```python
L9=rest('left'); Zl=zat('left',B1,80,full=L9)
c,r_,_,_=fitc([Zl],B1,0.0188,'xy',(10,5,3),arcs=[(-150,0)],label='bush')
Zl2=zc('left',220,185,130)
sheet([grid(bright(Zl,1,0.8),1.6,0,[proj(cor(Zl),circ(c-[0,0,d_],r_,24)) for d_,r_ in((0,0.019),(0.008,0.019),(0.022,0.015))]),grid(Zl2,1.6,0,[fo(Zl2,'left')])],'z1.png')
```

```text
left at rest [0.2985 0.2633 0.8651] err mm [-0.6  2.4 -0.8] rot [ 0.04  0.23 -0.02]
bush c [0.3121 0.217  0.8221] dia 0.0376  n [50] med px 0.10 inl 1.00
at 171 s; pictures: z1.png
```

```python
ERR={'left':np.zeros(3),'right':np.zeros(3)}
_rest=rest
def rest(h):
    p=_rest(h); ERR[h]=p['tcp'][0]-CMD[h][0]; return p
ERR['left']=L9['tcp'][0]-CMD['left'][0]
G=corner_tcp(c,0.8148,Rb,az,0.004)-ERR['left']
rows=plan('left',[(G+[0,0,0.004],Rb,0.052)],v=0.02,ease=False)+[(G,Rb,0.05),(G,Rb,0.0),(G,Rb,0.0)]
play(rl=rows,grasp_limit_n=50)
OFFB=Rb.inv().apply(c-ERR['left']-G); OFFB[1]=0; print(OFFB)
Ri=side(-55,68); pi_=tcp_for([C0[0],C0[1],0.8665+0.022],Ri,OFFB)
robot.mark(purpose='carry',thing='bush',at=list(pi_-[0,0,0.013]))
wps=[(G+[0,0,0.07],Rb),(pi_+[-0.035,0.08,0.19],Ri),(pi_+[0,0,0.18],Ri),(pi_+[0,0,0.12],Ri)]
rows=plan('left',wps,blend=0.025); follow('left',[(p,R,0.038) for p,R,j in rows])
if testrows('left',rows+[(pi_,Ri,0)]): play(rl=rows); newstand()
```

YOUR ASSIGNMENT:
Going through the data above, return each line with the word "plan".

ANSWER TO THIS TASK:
rows=plan('left',[(G+[0,0,0.004],Rb,0.052)],v=0.02,ease=False)+[(G,Rb,0.05),(G,Rb,0.0),(G,Rb,0.0)]
rows=plan('left',wps,blend=0.025); follow('left',[(p,R,0.038) for p,R,j in rows])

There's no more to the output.